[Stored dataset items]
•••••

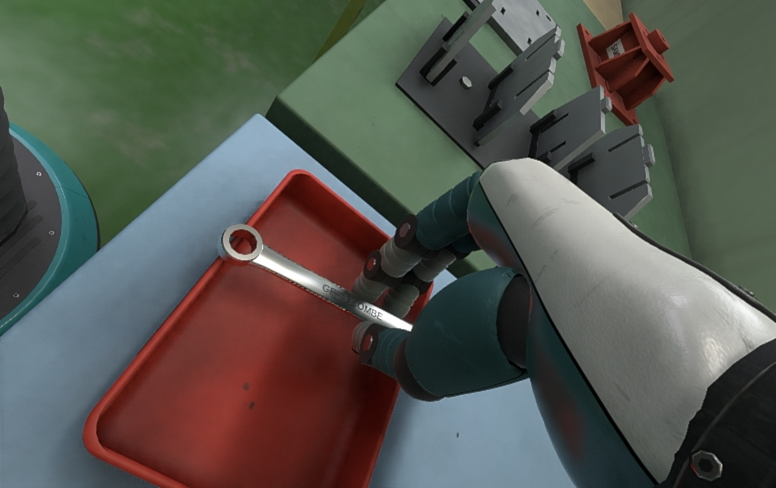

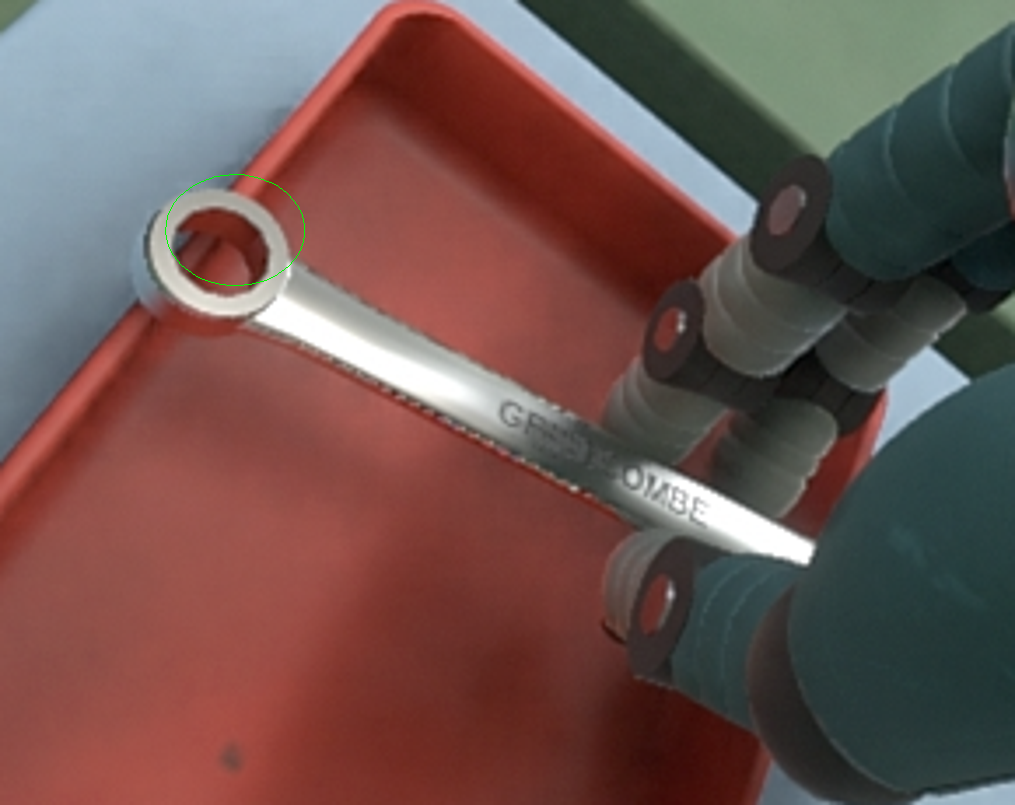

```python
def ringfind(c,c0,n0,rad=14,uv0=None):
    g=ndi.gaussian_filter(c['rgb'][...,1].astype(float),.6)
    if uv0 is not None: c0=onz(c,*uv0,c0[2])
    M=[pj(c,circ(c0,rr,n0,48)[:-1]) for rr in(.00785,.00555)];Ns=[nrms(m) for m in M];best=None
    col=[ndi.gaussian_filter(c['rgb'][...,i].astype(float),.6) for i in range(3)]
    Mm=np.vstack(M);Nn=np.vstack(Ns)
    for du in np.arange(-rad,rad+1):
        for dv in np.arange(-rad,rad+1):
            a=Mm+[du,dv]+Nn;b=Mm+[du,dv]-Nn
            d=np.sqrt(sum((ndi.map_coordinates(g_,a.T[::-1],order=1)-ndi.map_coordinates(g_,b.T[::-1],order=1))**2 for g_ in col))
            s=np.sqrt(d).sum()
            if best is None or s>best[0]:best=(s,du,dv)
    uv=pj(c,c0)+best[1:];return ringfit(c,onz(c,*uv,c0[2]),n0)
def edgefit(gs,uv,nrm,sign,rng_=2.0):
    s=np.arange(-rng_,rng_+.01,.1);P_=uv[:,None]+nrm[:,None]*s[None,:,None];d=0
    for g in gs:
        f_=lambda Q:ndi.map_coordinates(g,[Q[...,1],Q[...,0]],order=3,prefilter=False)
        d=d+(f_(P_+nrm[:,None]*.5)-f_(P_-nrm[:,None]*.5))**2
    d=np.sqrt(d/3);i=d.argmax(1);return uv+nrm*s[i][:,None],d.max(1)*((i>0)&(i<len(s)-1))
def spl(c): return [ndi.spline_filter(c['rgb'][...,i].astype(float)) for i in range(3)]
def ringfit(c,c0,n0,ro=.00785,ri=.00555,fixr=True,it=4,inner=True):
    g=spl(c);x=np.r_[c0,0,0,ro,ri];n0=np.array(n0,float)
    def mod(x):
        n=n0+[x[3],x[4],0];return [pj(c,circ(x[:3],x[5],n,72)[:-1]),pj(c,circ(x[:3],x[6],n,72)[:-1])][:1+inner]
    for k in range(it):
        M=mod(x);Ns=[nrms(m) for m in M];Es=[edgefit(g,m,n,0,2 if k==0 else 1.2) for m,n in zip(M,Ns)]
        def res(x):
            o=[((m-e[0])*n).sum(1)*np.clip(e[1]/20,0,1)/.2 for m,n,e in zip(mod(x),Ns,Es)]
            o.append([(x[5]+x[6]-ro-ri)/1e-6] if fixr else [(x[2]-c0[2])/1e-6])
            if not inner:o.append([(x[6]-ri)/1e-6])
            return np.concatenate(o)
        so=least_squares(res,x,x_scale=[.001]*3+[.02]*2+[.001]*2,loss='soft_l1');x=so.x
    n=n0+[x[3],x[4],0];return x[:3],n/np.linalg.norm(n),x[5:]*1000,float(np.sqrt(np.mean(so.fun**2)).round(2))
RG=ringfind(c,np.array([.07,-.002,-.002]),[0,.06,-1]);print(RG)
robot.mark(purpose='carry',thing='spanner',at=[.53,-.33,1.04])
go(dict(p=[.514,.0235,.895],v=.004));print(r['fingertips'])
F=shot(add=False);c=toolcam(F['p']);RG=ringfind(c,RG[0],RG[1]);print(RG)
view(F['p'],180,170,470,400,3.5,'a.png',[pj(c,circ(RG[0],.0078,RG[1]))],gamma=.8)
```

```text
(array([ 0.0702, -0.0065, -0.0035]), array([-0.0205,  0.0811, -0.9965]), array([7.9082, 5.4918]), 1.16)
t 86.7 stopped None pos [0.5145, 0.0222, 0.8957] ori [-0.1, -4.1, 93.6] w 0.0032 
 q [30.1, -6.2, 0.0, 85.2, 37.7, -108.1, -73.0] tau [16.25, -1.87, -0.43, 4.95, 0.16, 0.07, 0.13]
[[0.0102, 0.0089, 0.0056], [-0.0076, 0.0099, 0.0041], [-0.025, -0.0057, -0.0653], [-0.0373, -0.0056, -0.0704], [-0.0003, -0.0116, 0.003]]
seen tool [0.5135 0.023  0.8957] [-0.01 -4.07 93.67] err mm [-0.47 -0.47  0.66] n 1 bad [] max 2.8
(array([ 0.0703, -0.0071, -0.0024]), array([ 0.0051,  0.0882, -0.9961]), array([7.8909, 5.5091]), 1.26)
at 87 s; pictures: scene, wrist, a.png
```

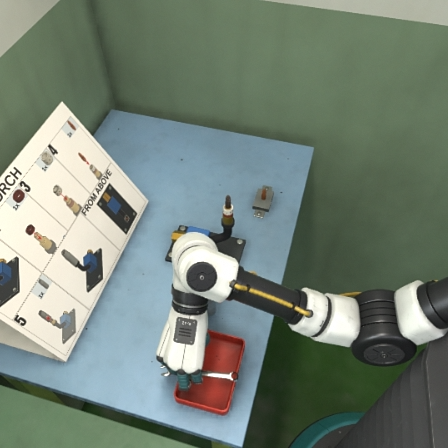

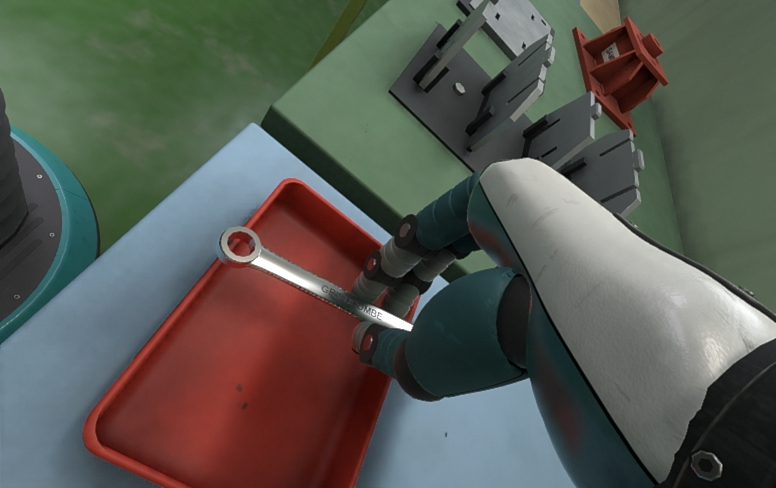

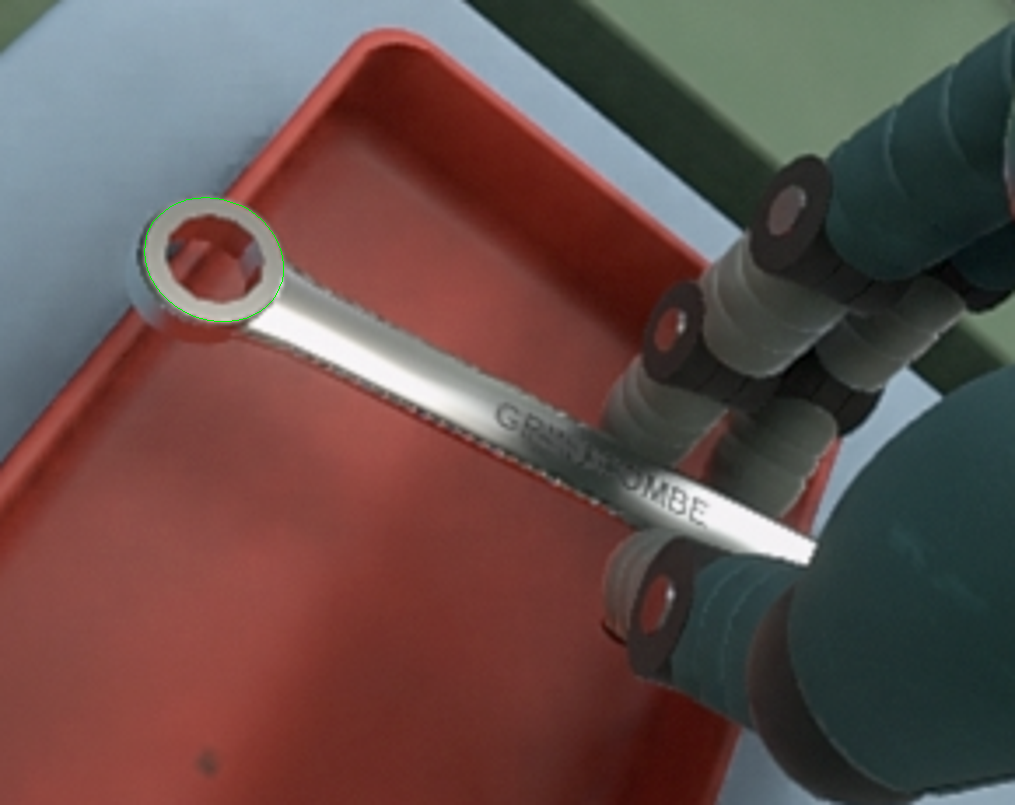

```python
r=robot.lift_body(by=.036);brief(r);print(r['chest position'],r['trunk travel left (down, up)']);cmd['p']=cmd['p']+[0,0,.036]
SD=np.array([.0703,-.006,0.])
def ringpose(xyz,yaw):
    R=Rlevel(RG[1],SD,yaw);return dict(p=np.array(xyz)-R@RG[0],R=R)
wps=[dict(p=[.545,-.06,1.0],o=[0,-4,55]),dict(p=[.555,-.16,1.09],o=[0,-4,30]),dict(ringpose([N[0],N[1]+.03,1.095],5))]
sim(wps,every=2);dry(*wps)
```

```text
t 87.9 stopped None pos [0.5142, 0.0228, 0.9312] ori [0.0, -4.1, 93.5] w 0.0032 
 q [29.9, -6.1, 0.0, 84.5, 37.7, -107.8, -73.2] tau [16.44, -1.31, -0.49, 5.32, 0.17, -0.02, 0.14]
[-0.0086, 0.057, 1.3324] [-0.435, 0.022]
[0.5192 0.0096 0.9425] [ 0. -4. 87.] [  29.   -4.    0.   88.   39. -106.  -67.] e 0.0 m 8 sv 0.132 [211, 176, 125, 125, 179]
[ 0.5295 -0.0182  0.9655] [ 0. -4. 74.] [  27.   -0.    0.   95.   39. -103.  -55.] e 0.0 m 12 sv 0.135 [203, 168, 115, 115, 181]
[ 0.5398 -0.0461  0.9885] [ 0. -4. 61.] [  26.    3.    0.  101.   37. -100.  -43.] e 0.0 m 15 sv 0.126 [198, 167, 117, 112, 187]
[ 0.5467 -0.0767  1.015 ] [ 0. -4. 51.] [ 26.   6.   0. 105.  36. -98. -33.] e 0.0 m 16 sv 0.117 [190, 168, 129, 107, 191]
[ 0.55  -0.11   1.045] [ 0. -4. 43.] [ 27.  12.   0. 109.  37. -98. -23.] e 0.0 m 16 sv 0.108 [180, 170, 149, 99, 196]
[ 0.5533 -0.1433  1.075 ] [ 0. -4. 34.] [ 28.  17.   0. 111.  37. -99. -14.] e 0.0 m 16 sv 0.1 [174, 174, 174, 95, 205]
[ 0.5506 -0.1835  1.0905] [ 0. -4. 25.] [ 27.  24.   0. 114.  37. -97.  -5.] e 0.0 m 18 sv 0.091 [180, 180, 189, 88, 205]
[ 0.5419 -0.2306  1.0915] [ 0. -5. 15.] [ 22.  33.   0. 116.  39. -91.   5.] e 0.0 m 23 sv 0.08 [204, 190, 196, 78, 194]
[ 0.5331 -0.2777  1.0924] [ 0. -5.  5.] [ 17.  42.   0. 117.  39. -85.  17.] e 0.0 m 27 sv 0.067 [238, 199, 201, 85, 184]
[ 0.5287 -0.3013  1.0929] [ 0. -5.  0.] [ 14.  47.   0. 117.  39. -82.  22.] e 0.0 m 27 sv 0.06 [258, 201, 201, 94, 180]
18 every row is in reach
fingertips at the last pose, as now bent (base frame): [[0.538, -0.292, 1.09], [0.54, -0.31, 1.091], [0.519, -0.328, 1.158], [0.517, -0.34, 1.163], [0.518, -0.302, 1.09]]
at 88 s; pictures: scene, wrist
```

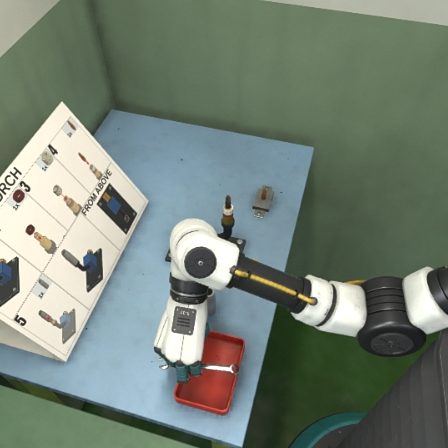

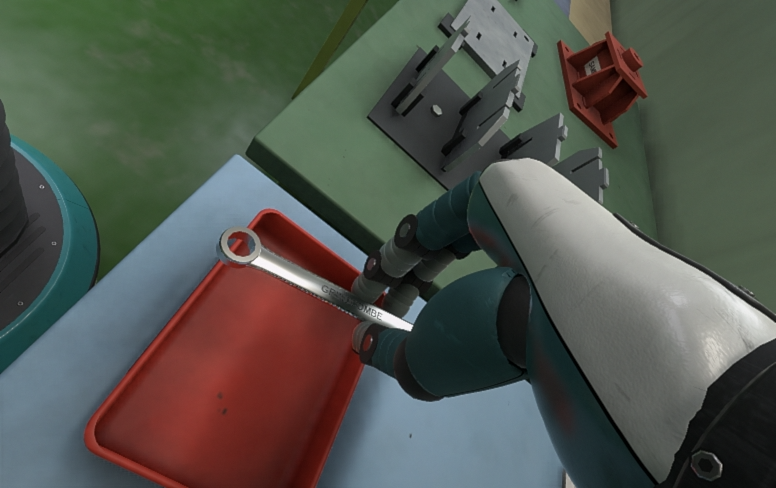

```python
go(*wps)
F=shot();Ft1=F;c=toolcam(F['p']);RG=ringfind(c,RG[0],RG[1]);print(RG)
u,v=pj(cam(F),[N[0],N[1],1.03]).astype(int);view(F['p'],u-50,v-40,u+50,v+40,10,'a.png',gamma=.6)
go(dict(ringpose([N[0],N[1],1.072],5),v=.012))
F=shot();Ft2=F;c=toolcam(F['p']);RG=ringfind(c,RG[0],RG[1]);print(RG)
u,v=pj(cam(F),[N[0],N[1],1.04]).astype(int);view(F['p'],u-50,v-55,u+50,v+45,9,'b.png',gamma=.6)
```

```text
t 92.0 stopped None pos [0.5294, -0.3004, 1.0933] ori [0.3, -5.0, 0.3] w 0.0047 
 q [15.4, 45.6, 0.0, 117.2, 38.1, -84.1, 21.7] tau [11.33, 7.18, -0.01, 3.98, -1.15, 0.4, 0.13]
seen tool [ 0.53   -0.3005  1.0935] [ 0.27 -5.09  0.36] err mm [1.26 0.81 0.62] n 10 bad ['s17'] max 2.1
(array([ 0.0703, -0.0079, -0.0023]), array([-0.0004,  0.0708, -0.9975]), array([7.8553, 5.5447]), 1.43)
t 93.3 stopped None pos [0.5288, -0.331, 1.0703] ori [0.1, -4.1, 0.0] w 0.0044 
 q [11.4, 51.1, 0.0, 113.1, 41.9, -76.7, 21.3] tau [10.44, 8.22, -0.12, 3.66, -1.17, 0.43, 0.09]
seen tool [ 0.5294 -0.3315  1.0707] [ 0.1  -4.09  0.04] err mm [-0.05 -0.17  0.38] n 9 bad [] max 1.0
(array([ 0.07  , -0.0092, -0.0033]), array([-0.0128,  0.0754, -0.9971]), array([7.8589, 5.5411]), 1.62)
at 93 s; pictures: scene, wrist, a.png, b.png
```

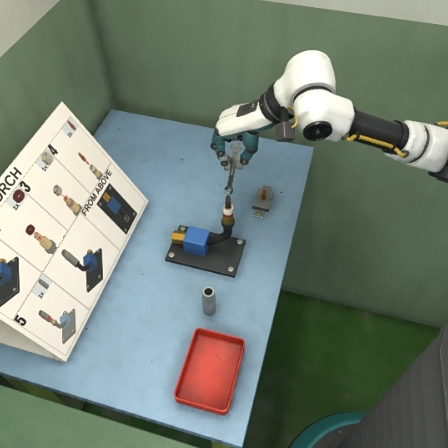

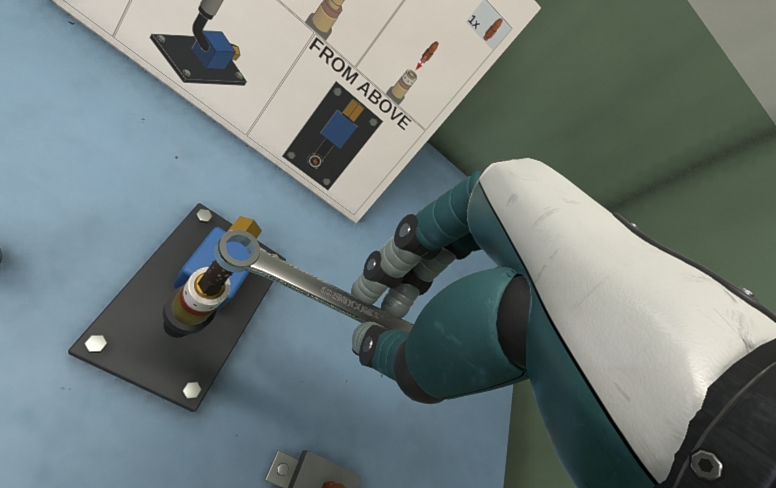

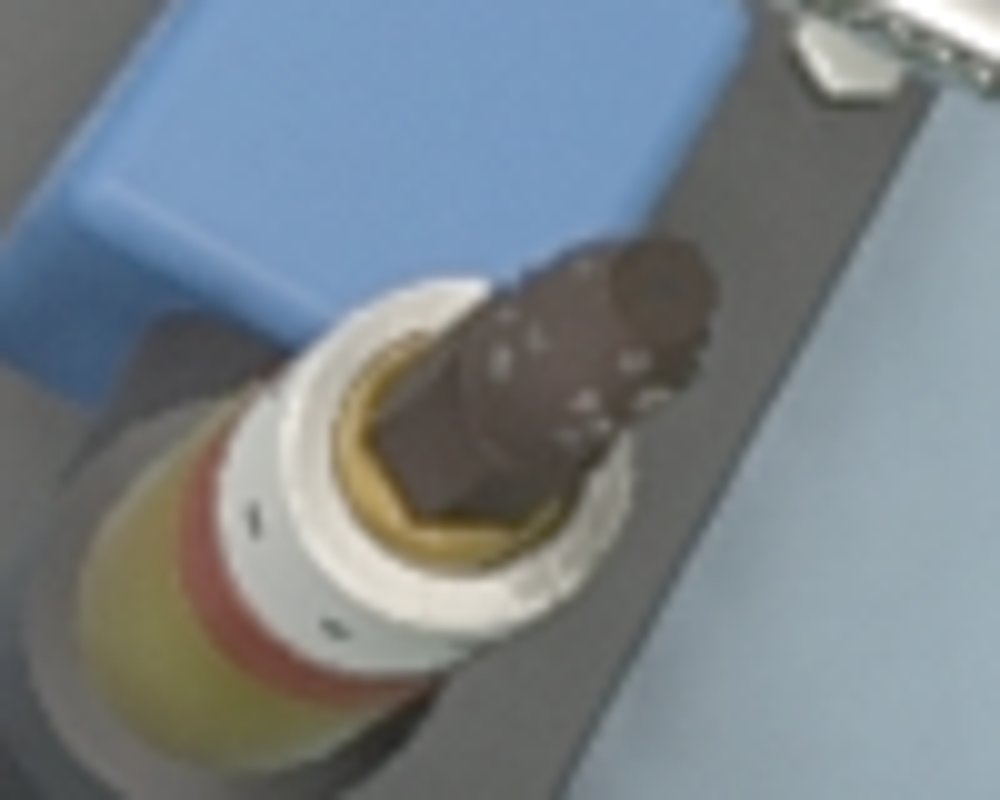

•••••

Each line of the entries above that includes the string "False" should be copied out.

        f_=lambda Q:ndi.map_coordinates(g,[Q[...,1],Q[...,0]],order=3,prefilter=False)
F=shot(add=False);c=toolcam(F['p']);RG=ringfind(c,RG[0],RG[1]);print(RG)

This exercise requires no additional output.